La révélation de Fred Vasseur : Ferrari craignait d’être exposée
Lorsque Fred Vasseur a pris les rênes de la Scuderia Ferrari le 9 janvier 2023, succédant à Mattia Binotto, il s’attendait à découvrir une équipe meurtrie, mais déterminée. Ce qu’il a trouvé l’a cependant surpris bien au-delà des simples considérations techniques.
« La première chose qui m’a frappé en rejoignant Ferrari, c’était l’écart que nous laissions sur chaque sujet, simplement parce que nous ne voulions pas être exposés. » Ces paroles du directeur d’écurie français résument à elles seules le diagnostic posé sur l’une des formations les plus emblématiques de la Formule 1.
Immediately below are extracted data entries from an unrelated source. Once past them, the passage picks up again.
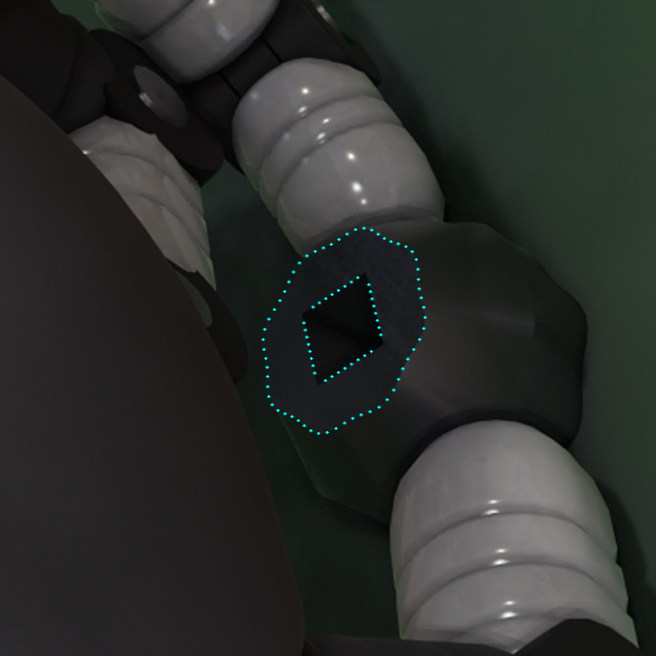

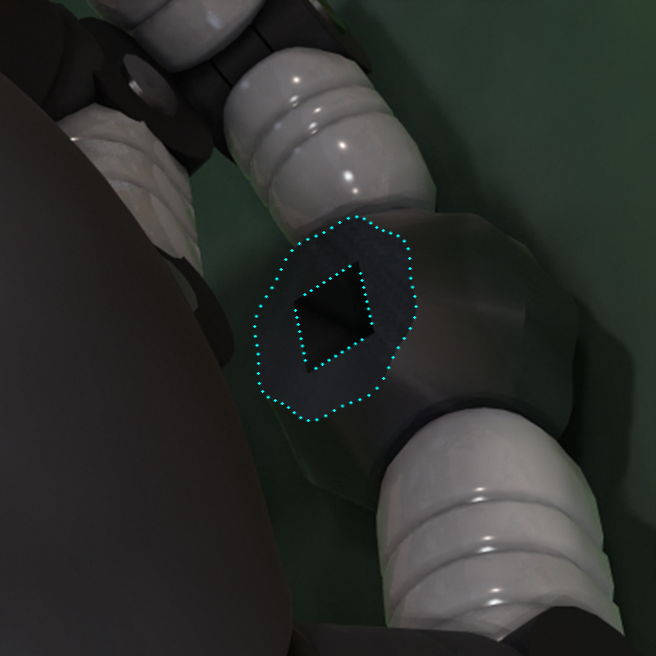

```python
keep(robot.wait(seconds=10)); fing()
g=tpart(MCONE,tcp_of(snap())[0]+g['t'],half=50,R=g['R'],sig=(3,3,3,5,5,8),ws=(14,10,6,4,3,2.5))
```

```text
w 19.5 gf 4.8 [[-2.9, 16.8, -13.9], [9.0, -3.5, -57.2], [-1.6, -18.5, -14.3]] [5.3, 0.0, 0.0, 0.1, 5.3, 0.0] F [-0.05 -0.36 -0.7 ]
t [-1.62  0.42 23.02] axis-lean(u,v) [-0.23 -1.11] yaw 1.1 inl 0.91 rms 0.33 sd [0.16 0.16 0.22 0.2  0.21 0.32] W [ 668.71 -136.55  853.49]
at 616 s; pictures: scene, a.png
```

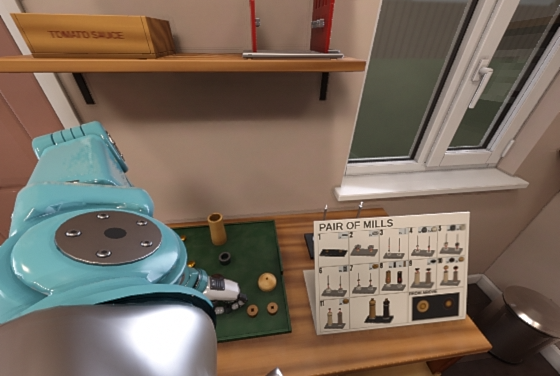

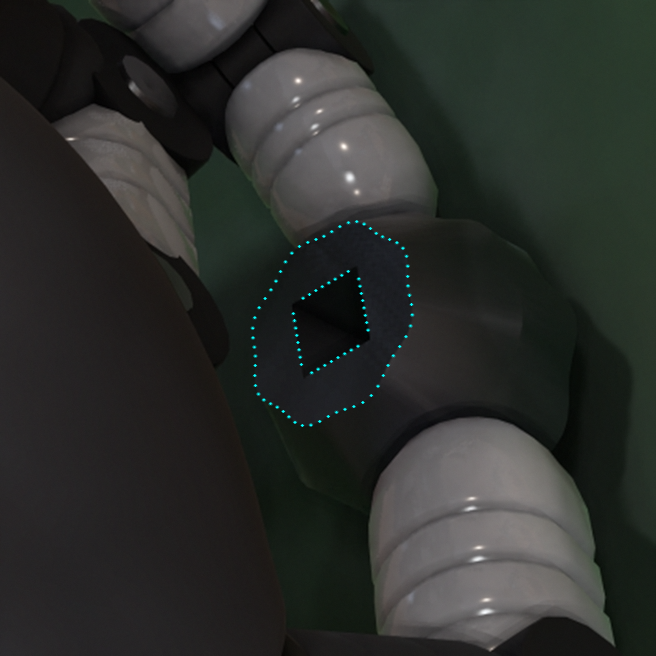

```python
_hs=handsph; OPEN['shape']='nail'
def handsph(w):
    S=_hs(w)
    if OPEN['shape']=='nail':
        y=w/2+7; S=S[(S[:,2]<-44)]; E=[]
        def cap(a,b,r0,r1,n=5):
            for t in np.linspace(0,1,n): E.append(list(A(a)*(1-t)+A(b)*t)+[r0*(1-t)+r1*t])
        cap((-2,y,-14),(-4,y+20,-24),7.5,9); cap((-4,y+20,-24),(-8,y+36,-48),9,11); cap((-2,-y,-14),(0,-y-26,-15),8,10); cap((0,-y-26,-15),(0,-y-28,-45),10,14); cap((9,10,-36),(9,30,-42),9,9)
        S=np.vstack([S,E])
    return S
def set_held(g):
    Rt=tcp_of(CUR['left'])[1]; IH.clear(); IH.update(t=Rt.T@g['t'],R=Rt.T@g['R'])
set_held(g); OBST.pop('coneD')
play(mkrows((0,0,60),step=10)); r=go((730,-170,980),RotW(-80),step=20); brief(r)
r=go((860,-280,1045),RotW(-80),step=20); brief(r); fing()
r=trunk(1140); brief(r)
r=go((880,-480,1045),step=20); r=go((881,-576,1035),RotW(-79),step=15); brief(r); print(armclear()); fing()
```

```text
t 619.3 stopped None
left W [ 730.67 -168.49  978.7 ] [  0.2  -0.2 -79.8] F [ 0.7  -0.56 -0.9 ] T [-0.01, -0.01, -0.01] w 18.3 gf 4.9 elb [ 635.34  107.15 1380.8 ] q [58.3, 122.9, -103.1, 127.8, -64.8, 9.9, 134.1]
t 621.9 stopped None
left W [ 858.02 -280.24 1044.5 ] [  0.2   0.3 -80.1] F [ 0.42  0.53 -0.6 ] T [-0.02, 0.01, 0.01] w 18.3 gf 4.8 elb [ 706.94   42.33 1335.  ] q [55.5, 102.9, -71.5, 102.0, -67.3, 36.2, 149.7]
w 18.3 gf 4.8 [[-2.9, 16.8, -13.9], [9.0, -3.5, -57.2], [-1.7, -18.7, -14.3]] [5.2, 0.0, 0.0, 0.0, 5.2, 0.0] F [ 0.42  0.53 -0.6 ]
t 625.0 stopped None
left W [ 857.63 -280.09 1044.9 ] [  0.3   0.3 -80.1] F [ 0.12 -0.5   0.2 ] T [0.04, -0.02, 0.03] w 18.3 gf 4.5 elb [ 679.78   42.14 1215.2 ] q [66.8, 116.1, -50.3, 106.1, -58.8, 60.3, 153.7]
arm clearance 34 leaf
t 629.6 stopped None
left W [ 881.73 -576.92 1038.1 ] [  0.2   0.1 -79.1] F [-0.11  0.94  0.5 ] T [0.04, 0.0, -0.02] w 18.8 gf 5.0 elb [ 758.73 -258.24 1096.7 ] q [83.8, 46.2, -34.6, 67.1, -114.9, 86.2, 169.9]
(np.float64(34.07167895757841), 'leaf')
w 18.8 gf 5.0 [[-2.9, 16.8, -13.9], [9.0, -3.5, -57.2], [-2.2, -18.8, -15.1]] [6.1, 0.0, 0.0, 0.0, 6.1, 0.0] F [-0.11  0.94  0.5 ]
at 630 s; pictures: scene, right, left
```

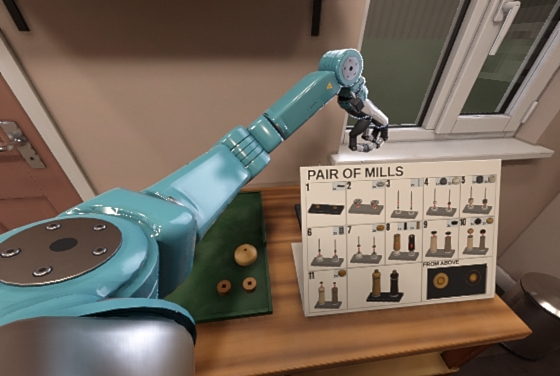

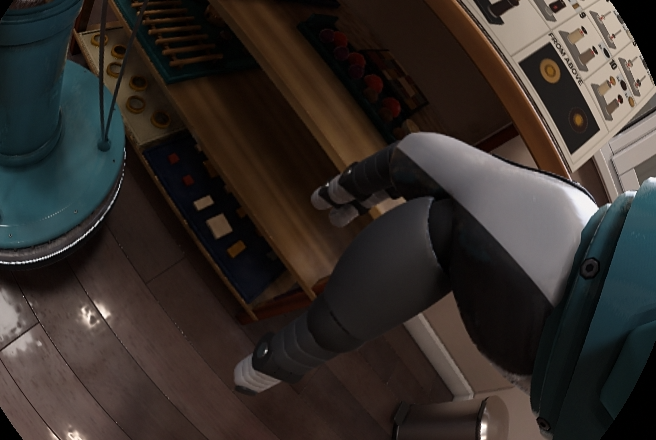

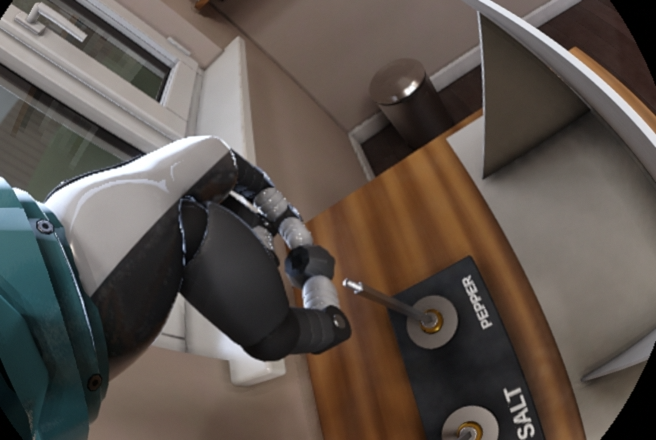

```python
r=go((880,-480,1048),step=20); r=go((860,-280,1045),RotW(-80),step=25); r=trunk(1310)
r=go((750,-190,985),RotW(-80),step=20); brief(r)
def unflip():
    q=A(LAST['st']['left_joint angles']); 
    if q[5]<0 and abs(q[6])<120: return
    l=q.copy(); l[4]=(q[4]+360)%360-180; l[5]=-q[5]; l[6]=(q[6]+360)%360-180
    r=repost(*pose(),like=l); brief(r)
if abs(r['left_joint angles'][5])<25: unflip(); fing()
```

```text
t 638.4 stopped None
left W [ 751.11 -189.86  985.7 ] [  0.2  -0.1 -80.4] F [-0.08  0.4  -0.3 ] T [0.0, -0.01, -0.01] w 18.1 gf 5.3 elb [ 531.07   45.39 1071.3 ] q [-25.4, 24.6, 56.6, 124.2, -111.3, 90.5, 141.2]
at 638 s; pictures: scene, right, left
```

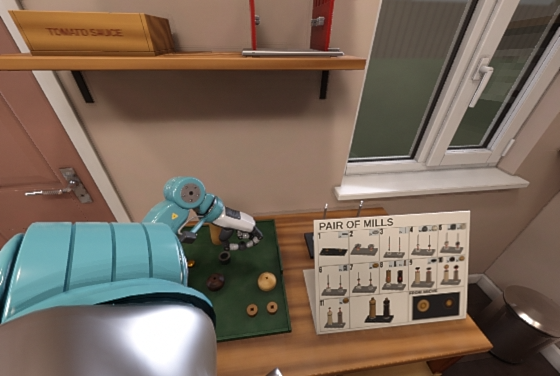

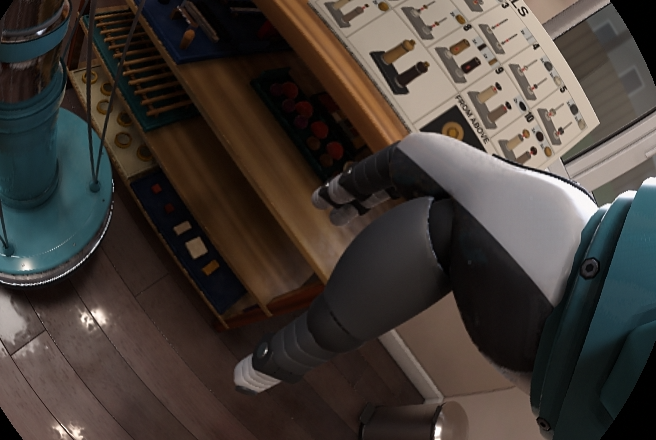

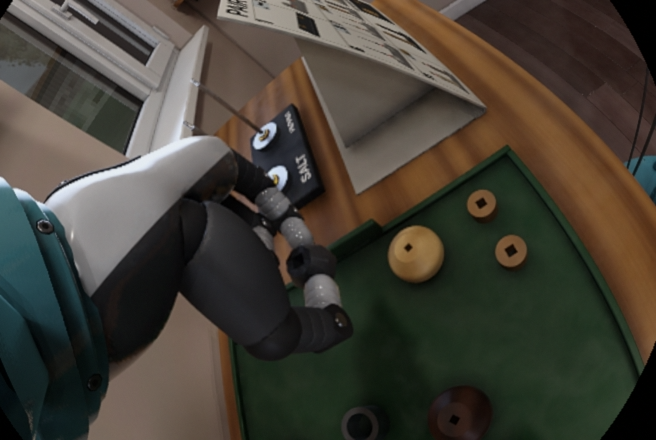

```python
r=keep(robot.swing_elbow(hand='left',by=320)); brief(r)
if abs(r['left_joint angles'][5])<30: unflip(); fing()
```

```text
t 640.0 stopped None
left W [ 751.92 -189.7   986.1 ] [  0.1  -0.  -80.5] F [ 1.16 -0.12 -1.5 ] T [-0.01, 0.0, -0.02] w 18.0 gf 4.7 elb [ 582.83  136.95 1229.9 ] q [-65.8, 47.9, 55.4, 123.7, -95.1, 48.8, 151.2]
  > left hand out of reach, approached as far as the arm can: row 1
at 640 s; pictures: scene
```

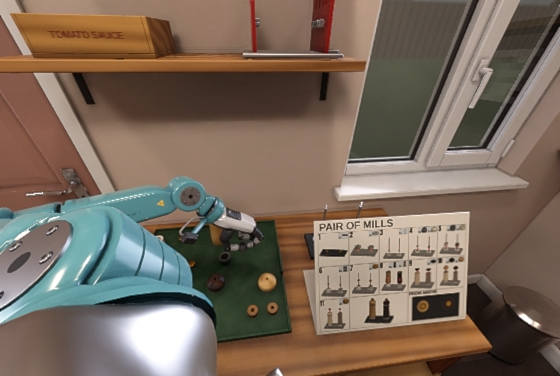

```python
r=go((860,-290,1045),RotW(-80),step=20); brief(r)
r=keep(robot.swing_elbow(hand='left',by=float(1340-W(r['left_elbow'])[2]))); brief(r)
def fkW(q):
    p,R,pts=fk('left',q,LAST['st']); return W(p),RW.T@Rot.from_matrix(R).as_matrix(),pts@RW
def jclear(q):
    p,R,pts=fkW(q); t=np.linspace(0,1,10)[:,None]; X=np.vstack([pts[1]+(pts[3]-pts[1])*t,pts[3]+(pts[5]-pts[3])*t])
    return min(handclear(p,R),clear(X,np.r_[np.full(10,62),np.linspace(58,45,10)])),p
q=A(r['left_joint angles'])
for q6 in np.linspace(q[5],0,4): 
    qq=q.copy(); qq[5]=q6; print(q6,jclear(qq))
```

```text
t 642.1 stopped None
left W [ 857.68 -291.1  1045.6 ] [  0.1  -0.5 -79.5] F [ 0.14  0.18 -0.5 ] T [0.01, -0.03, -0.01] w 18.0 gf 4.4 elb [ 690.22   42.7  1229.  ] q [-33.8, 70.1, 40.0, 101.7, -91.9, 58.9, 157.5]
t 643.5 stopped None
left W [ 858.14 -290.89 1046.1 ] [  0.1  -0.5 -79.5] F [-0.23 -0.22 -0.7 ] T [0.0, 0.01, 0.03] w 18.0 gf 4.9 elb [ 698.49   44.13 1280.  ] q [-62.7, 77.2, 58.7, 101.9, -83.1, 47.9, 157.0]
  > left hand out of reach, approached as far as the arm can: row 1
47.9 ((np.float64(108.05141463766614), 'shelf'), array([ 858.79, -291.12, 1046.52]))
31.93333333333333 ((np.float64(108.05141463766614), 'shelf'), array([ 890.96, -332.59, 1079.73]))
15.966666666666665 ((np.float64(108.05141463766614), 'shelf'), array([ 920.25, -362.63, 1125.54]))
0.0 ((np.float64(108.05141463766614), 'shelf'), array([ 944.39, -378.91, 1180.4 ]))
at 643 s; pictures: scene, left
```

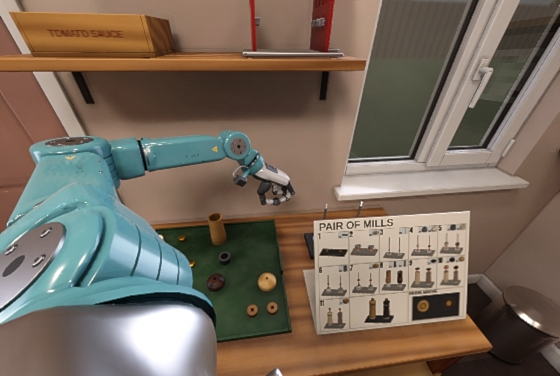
Une équipe paralysée, non par un déficit de talent, mais par une culture de l’excès de prudence qui sapait ses performances de l’intérieur.
Une mentalité défensive aux répercussions concrètes et quantifiables
Vasseur est un homme de chiffres. Et les données qu’il a compilées à son arrivée étaient éloquentes. Chaque département de Ferrari fonctionnait avec des marges de sécurité cumulées, dont le poids sur le chronomètre s’avérait considérable.
« Un kilogramme de poids supplémentaire pour garantir une marge de sécurité, un demi-litre ou un litre de carburant en excès, une ouverture plus large des pontons, un cran supplémentaire… Au final, lorsque l’on additionne tous ces éléments, cela représentait deux dixièmes de seconde. On ne peut pas viser une marge nulle, mais entre zéro et deux dixièmes, il y a un dixième à gagner. »
Un dixième de seconde peut sembler négligeable. Pourtant, lorsque l’écart moyen entre Ferrari et l’équipe la précédant se réduisait à trois centièmes lors de certaines saisons, ce dixième avait le pouvoir de bouleverser le cours d’un championnat.
Une posture défensive plutôt qu’une culture de la peur
Vasseur prend soin d’apporter une nuance à son analyse. Selon lui, il ne s’agissait pas d’une organisation minée par la peur ou une culture du blâme à proprement parler. Le résultat n’en demeurait pas moins similaire : les équipes évitaient les risques, refusant d’être « exposées » en cas d’erreur.
« Ce n’était pas vraiment une culture de la peur ou du blâme. Peut-être l’équipe était-elle simplement sur la défensive. »
Cette distinction est essentielle. Elle permet de comprendre que le problème ne résidait pas dans des individus défaillants, mais dans un système qui décourageait l’initiative et l’innovation. Un système que Vasseur allait méthodiquement démanteler.
La philosophie Vasseur : le risque comme levier de performance
Pour remplacer cette posture défensive, le directeur d’écurie français a instillé une philosophie radicalement différente, articulée autour d’un principe simple : prendre des risques calculés n’est pas seulement acceptable, c’est indispensable.